CC-CV DC Fast Charging Profile at 250 kW peak charging power.
The voltage of the battery pack is shown in the red line, and the current is shown in the blue line. In this profile, Ich is equal to 308 A, and it keeps flowing for almost 45 minutes until the voltage of the pack reaches its nominal value (780 V). Maximum power which is considered for this charger is equal to 250 kW. The power curve is shown as well. As can be seen, the charger reaches its maximum power, at the end of constant current mode.
4.2. Flash Charging
Flash charging is one of the fast charging methods that delivers high power (around 600kW) into the electric bus battery in a very short time (15-20 s). This has negative effects on the distribution network by increasing the ”high peak short-term demand” on the power grid [20]. Conventionally, electric bus technology requires charging the buses overnight at the depot. After a successful trial run of their electric bus system, TOSA, ABB and its partners have unveiled a substitute. At specified stops and the terminal station, the buses can quickly recharge in 15 seconds instead of depending on overhead lines [21]. The TOSA project, which stretched from the Geneva airport to the Palexpo exhibition centre, was completed in Switzerland. In this instance, the charging power and time were 600 kW and 20 seconds, respectively.
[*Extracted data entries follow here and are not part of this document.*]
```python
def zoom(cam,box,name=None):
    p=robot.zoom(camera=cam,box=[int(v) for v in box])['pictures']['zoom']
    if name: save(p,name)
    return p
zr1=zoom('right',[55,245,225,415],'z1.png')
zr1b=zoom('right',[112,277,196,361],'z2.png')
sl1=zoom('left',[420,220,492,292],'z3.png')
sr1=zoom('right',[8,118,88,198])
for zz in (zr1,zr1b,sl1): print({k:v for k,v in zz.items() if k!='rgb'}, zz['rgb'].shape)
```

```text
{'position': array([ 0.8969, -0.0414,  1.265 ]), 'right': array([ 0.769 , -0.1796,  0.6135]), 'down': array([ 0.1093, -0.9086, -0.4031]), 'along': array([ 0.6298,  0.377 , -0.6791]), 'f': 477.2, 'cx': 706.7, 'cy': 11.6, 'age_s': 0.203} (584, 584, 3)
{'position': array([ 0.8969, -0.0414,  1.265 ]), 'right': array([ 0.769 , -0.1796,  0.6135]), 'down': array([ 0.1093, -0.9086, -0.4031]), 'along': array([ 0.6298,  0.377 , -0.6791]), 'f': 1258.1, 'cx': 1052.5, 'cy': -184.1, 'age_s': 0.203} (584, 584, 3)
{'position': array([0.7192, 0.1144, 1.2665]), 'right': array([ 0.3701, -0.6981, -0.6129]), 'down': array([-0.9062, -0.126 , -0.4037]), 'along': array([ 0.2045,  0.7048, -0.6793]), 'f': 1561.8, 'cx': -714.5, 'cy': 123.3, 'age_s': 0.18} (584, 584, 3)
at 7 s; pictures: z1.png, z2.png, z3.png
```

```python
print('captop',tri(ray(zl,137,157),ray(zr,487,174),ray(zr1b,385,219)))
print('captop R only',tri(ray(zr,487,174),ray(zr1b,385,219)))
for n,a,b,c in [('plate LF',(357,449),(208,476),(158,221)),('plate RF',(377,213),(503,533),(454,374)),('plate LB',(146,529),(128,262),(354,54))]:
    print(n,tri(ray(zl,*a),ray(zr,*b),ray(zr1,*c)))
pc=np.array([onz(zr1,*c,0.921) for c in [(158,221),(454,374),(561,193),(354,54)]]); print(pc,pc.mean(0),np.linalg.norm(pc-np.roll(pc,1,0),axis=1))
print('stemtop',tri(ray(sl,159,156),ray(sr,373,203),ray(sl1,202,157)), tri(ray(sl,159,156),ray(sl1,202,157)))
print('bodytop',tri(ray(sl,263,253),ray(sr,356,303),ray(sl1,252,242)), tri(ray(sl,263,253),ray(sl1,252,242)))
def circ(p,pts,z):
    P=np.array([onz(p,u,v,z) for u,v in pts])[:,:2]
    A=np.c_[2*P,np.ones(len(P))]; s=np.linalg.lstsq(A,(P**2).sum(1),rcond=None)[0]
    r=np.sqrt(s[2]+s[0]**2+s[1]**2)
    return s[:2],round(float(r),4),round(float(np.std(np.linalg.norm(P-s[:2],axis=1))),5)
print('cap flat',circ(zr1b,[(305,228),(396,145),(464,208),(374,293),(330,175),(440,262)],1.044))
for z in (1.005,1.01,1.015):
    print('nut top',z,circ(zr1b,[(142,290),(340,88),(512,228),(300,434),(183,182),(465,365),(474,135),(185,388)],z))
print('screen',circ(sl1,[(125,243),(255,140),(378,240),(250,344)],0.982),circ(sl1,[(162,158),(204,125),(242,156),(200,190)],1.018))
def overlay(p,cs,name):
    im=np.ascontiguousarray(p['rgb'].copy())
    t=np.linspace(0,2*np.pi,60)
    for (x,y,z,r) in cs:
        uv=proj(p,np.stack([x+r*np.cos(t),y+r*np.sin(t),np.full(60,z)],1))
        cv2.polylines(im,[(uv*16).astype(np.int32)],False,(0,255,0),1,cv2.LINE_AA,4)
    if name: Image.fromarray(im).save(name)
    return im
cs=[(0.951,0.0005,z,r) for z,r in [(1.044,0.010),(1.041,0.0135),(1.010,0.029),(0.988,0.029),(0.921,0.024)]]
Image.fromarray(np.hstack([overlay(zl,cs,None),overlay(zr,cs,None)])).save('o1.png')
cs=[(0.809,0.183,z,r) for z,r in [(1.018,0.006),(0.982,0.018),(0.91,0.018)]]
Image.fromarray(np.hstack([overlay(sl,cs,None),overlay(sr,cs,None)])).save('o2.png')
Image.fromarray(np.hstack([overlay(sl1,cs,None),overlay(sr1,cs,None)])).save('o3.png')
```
With its 69kWh battery, the bus’s capacity was around one-third that of a typical electric bus. Each driving cycle had a distance of 12 km, 50 stops, and 13 flash charging stations in total [22]. Rechargeable TOSA buses are novel in that they can carry a large number of passengers (133 passengers) and run solely on electricity, which means that overhead wires are not required. On top of the buses are small, light batteries that are part of the equipment. A robotic arm on the roof of the bus extends automatically to connect to the overhead charging station when it reaches certain stops. This connection is made using a ”flash” charging technique, which allows for a 15-second recharge. While this corresponds to the average time for people to disembark and board, there is still enough time to accrue the energy needed to get to the next charging station at a later stop or the terminal [21]. In our case, which is Manhattan bus drive cycle, the whole cycle is 3.33 km and we considered that we have just one flash charging station at the end of the cycle.
5. Battery Modeling
A Li-ion battery’s state of health (SOH) is a major cause of concern, given that it is a limiting factor towards the usable time and performance of the end application. Considering the application of an electric vehicle, where the battery is the primary energy storage device, the range and performance (0-60 mph time, maximum speed) ratings are typical metrics that are considered during purchase of a car. With usage of the car, the range of the vehicle reduces, which is an effect of ageing of the battery. At the same time, its performance capability also diminishes, that results in limitation of the maximum power that can be drawn from the battery, and is also a result of ageing. SOH is a metric which is used to determine the available capacity of the battery pack due to ageing factors. Typically, a battery is defined to reach end of life (EOL) when the SOH degrades to 80 percent[23]. Degradation of SOH results in increase of the cell’s internal resistance, as high as 2 times its 198 nominal value at the beginning of the cell’s life [24]. When a cell reaches end of life, it is 199 typically transitioned into energy storage applications [25].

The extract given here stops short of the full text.